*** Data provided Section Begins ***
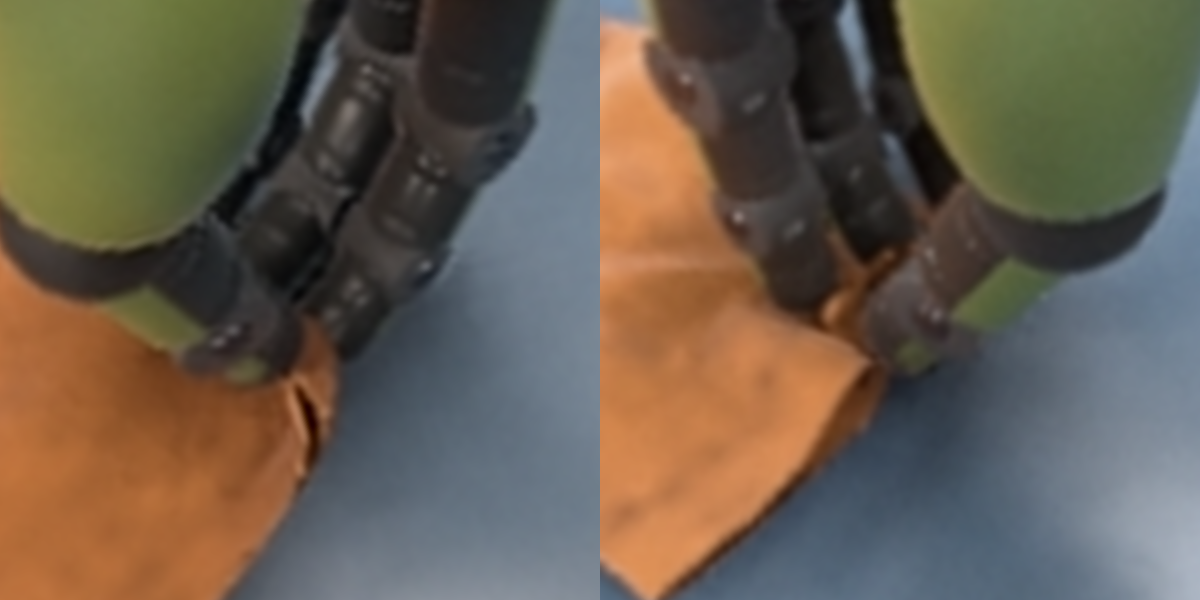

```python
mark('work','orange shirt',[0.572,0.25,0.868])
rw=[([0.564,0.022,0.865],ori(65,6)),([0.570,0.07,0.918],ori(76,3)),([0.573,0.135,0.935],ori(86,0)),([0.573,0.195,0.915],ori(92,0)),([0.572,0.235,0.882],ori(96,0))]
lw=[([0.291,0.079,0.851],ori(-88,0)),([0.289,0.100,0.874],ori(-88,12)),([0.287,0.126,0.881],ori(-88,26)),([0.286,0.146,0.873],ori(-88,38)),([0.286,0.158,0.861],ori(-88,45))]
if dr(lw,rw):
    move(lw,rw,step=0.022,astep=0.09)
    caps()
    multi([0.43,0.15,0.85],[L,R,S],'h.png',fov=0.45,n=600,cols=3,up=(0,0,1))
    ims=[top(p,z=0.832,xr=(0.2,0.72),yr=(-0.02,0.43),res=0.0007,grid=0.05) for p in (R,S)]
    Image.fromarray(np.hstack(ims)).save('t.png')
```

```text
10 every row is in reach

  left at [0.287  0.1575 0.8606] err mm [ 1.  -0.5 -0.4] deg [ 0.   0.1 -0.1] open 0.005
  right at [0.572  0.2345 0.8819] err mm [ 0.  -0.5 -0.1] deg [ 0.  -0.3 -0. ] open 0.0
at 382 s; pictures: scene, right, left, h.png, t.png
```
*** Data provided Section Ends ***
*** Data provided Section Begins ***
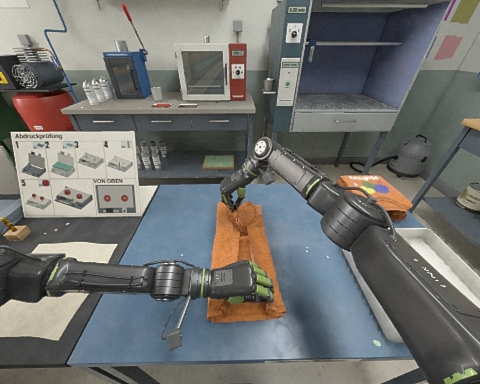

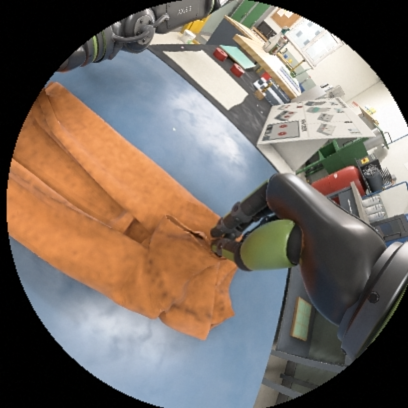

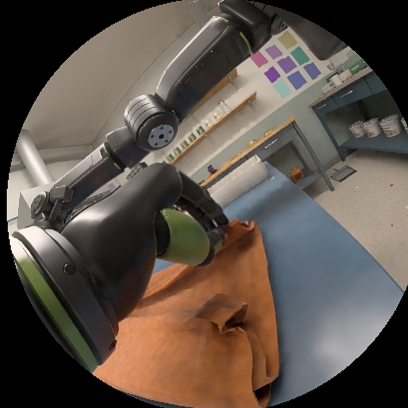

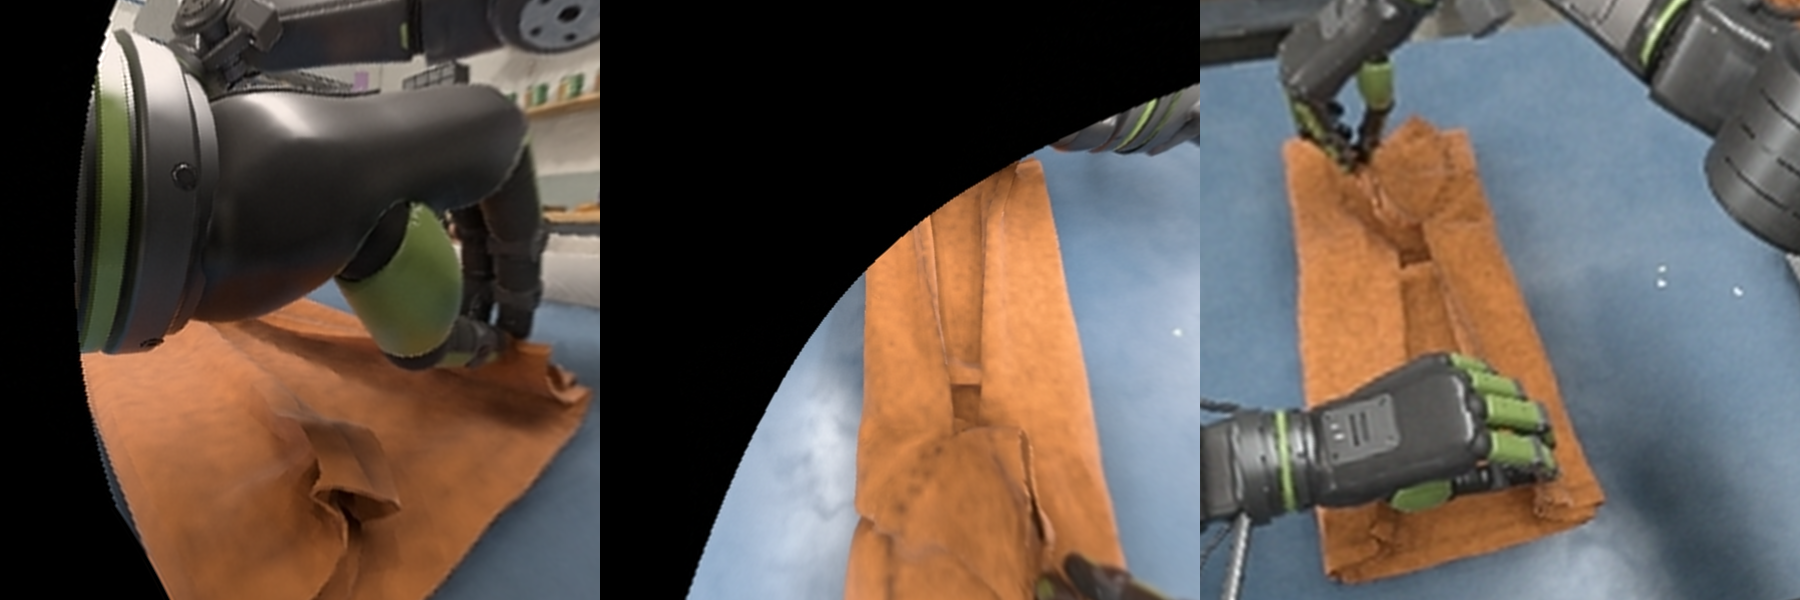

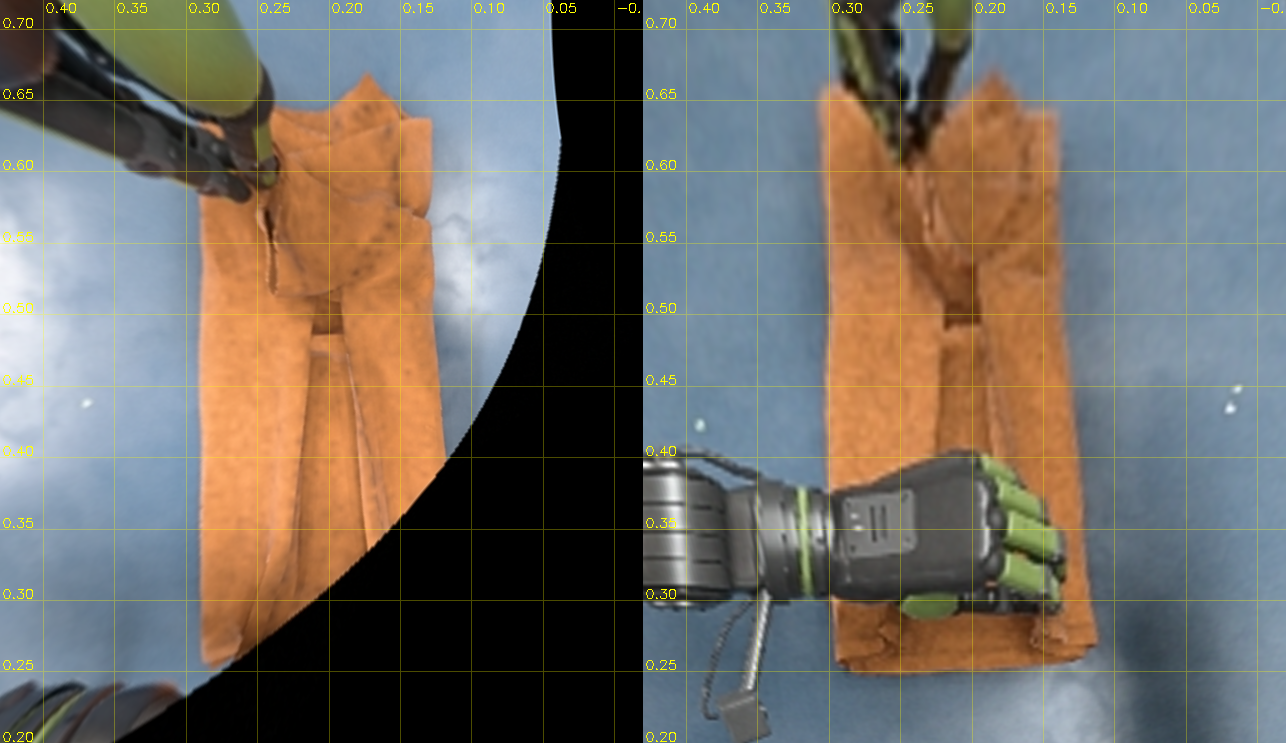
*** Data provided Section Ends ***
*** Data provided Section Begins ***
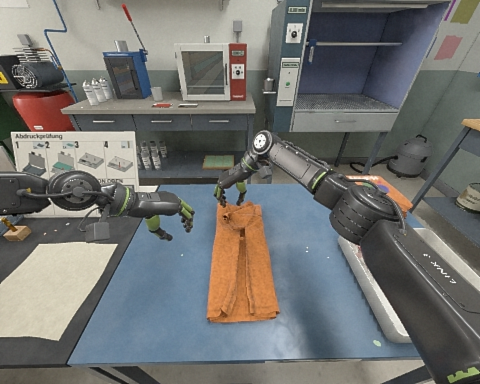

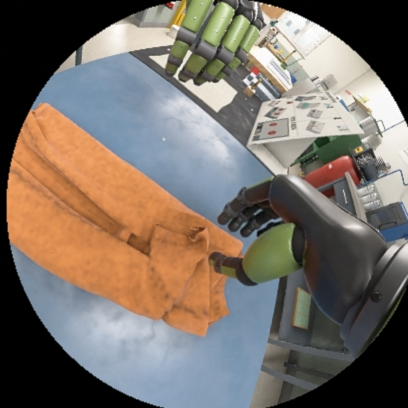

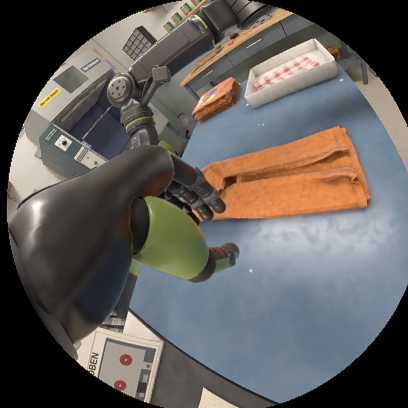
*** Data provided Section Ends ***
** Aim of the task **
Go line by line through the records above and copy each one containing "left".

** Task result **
  left at [0.287  0.1575 0.8606] err mm [ 1.  -0.5 -0.4] deg [ 0.   0.1 -0.1] open 0.005
at 382 s; pictures: scene, right, left, h.png, t.png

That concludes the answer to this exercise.